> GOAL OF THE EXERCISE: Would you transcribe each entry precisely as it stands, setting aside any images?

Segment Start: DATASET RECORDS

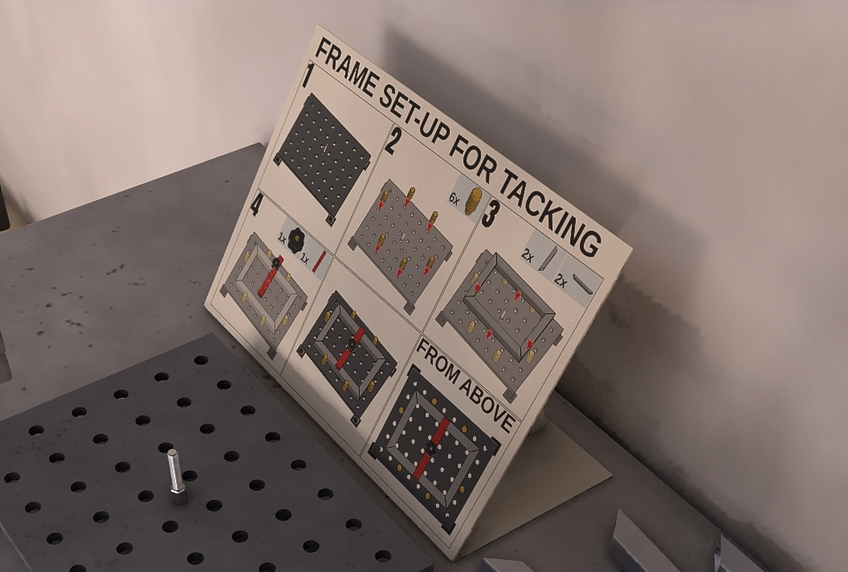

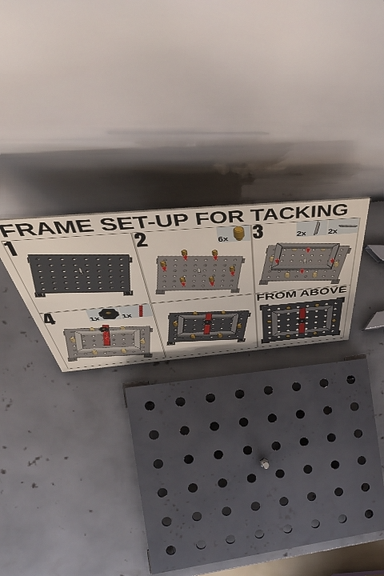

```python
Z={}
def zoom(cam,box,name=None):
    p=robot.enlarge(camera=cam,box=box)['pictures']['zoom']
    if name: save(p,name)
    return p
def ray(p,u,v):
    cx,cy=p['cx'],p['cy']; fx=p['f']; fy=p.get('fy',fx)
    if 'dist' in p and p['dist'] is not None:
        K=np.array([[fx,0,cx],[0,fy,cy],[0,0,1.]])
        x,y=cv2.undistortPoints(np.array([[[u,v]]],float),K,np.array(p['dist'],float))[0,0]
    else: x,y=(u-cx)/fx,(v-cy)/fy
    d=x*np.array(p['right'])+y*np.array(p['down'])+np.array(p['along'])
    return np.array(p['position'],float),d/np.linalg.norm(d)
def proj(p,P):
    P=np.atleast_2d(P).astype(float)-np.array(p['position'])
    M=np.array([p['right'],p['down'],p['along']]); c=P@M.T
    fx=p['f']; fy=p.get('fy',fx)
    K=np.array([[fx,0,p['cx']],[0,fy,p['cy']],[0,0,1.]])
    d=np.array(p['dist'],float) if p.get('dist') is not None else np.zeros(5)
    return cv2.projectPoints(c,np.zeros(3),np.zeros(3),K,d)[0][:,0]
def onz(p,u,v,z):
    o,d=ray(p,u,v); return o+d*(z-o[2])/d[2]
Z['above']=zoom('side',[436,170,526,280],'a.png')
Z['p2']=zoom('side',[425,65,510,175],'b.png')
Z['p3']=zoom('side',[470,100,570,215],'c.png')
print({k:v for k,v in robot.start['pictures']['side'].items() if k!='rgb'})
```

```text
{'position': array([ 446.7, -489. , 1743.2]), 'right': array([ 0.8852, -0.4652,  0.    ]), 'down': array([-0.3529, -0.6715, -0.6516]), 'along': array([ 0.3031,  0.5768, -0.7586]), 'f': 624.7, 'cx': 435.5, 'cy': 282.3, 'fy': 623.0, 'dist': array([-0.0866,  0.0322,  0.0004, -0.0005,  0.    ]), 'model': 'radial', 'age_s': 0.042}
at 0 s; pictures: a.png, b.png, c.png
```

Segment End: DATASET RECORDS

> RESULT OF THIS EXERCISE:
```python
Z={}
def zoom(cam,box,name=None):
    p=robot.enlarge(camera=cam,box=box)['pictures']['zoom']
    if name: save(p,name)
    return p
def ray(p,u,v):
    cx,cy=p['cx'],p['cy']; fx=p['f']; fy=p.get('fy',fx)
    if 'dist' in p and p['dist'] is not None:
        K=np.array([[fx,0,cx],[0,fy,cy],[0,0,1.]])
        x,y=cv2.undistortPoints(np.array([[[u,v]]],float),K,np.array(p['dist'],float))[0,0]
    else: x,y=(u-cx)/fx,(v-cy)/fy
    d=x*np.array(p['right'])+y*np.array(p['down'])+np.array(p['along'])
    return np.array(p['position'],float),d/np.linalg.norm(d)
def proj(p,P):
    P=np.atleast_2d(P).astype(float)-np.array(p['position'])
    M=np.array([p['right'],p['down'],p['along']]); c=P@M.T
    fx=p['f']; fy=p.get('fy',fx)
    K=np.array([[fx,0,p['cx']],[0,fy,p['cy']],[0,0,1.]])
    d=np.array(p['dist'],float) if p.get('dist') is not None else np.zeros(5)
    return cv2.projectPoints(c,np.zeros(3),np.zeros(3),K,d)[0][:,0]
def onz(p,u,v,z):
    o,d=ray(p,u,v); return o+d*(z-o[2])/d[2]
Z['above']=zoom('side',[436,170,526,280],'a.png')
Z['p2']=zoom('side',[425,65,510,175],'b.png')
Z['p3']=zoom('side',[470,100,570,215],'c.png')
print({k:v for k,v in robot.start['pictures']['side'].items() if k!='rgb'})
```

```text
{'position': array([ 446.7, -489. , 1743.2]), 'right': array([ 0.8852, -0.4652,  0.    ]), 'down': array([-0.3529, -0.6715, -0.6516]), 'along': array([ 0.3031,  0.5768, -0.7586]), 'f': 624.7, 'cx': 435.5, 'cy': 282.3, 'fy': 623.0, 'dist': array([-0.0866,  0.0322,  0.0004, -0.0005,  0.    ]), 'model': 'radial', 'age_s': 0.042}
at 0 s; pictures: a.png, b.png, c.png
```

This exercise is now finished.